I appreciate Dr. Cranford articulating what the interests actually are. Removing the feeding tube returns the patient to her natural state. Defining removal as ghastly intervention doesn't make sense. But for the feeding tube, nature would have taken its course within two weeks of the injury. So, the intervention is keeping the tube, not taking it away. The intervention is not benign in an end of life Alzheimer's case (or Ms. Schiavo's) because it can only maintain the patient in a hopeless condition. Therefore, it is reasonable to remove the feeding tube. (Cf: A feeding tube for a moderate burn patient whose throat was effected would be benign intervention because the patient is likely to recover.)
As Baby Boomers continue to age, more and more families will be faced with the question of whether to continue life support in the form of a feeding tube. The number of Alzheimer's patients far out number those in a persistent vegetative state and that population will grow. I find Dr. Cranford's position convincing. If the person has deteriorated to the point that she has lost most of her faculties, and, can no longer eat by normal means, insertion of a feeding tube to extend her life serves no defensible purpose.

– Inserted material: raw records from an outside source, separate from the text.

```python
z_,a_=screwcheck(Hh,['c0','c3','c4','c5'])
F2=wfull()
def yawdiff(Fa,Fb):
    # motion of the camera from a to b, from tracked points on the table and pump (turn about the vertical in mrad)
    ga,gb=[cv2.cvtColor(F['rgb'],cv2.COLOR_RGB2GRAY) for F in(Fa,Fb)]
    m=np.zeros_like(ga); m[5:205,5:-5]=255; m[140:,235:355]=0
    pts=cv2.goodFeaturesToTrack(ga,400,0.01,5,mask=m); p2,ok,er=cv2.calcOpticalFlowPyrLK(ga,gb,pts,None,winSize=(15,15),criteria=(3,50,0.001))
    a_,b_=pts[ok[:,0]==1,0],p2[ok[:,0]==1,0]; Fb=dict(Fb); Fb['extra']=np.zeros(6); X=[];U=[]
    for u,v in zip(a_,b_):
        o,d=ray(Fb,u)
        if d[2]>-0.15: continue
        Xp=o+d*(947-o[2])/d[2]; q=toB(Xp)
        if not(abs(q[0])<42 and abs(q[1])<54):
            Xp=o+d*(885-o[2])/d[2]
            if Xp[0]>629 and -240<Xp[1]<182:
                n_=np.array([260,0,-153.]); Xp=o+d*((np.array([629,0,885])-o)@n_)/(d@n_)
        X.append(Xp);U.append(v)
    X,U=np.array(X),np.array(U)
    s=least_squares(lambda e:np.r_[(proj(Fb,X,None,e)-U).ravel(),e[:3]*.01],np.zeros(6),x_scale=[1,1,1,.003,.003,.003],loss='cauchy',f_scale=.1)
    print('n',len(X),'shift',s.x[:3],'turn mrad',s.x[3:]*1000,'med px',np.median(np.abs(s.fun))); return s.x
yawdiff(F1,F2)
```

Though the far Right followers who have behaved so bizarrely in regard to the death of Terri Schiavo seem unable to understand them, the reasons Robert and Mary Schindler lost in their efforts to continue life support are simple:
•There was oral testimony that established Ms. Schiavo's intent that she not be kept alive by artificial means. In the absence of a living will, oral testimony is acceptable evidence.
•All credible expert medical testimony, which included more than 40 medical personnel over a 15-year period, agreed that Ms. Schiavo is in a persistent vegetative state. Persons wishing to read a summary of neurologists' opinions should read all of the NYT article cited above.